We as individuals must exercise the "reasonable human's" measure of responsibility about technically disputed areas. For instance, we must notice where the strong and the vulnerable are represented. We must notice, if scientific arguments seem to lead nowhere useful in an important conversation, what function they are performing in the dialog and for whom. We must think as a person would think when buying a car -- suspending the social nicety of assuming that rhetoric is always being used for mutual benefit.

In Lexington, neighbors brought alternative scientific interpretations of research, as well as significant work in public health on the precautionary principle, to the attention of the church's parish council. From this, the church leaders might have been led to conclude too little was known to prove the installation safe. But years-long academic debates on risk were too many domains away from the work that scientists on the parish council had done. They considered applying precaution -- or the precautionary principle -- a bogus issue.

Lessons for the GE food struggle

These stories teach many lessons about how to proceed in the area of genetic engineering and foods.

First, build relationships with people in other fields of knowledge. In the field of genetic engineering and food, there are so many facets to discerning what questions churches should ask. For instance, it is relevant to understand the nature of current testing, regulatory structures, and how the effects of genetically modified organisms might impact ecosystems.

Second, don't avoid the complexity of the issue. When considering the genetically engineered foods issue, all of us come with many kinds of expertise, and we also encounter other areas where we are not experts. Use what you already know about how highly disputed technical issues unfold (e.g. in global warming, asthma as an urban health issue, incineration, nuclear waste, tobacco). Look for what is different in the genetically engineered foods controversy and then seriously pursue what stands out according to your knowledge and experience. (For me, for example, it is corporate claims for ownership of genetic information based on the concept of intellectual property. From my past work I know the meaning of intellectual property has been put into question in the decades since 1960, when information technology provided new ways to unhook content from form in publishing.)

Recognize the demands of being on new ethical territory. The church committee in Lexington, initially approached by Nextel for a "rental," never dreamed that this involved choices that perhaps exposed their neighbors to a possible, if disputed, health risk.

Churches have little experience with the dialog issues distinct to technical and scientific controversies -- and no norms for what is appropriate in this dialog. In Lexington, a slide in a key discussion quoted a technical article, saying that the research reviewed showed that the cancer risk from long-term, low-level radiation was negligible. No one explained, nor did the audience understand, that in the technical parlance of the article, no general conclusion about safety was being made. Yet the laypeople were being invited to draw this conclusion.

Third, expect that really getting out there with your knowledge can be hard.
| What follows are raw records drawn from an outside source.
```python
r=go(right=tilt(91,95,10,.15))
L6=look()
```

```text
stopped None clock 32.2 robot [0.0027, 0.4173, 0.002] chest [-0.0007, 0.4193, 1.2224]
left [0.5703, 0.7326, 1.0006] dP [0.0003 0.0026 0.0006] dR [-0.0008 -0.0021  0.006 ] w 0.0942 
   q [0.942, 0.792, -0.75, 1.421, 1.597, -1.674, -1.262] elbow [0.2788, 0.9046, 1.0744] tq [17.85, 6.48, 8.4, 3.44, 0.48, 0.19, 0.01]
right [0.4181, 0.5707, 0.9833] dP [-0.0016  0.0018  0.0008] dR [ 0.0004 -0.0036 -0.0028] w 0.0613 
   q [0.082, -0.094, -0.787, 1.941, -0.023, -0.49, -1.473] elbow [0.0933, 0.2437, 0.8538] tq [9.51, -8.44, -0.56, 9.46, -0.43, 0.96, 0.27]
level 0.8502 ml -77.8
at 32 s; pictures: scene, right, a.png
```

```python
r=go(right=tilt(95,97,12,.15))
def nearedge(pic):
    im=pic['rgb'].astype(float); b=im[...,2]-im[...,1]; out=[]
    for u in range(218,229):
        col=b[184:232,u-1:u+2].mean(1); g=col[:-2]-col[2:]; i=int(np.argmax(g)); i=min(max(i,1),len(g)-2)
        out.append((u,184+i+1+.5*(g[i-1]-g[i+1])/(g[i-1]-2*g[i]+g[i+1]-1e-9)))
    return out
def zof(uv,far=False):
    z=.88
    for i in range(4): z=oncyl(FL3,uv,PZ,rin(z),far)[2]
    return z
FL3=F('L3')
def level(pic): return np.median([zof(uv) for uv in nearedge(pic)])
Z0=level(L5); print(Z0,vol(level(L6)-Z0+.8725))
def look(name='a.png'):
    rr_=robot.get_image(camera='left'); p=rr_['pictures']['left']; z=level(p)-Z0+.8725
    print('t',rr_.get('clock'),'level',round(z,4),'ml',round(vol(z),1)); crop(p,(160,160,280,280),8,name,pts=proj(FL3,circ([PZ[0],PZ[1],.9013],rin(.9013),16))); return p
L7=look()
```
A church in a nearby town invited two Lexington women to describe what they had learned about themselves from their struggle. When they arrived, they were peppered with questions, not given time to document what they knew and not taken seriously. They went home without covering their topic and feeling like failures. The following Sunday, members of the host church expressed chagrin that they had derailed the meeting's agenda by insisting too much on facts. As an evironmental scientist observed, "Opinions play a role when you are trying to get to some kinds of truths."

We are on both sides of the Lexington story and the GE foods debate. We need to apply carefully the chance we have to enrich our perspectives with new ideas and new allies. We must not kill dialog and relationship by failing to value our own and other peoples' opinion- and experience-based knowledge.

Susan Youmans is a member of the Episcopal Church's Committee on Faith Ethics, Science and Technology.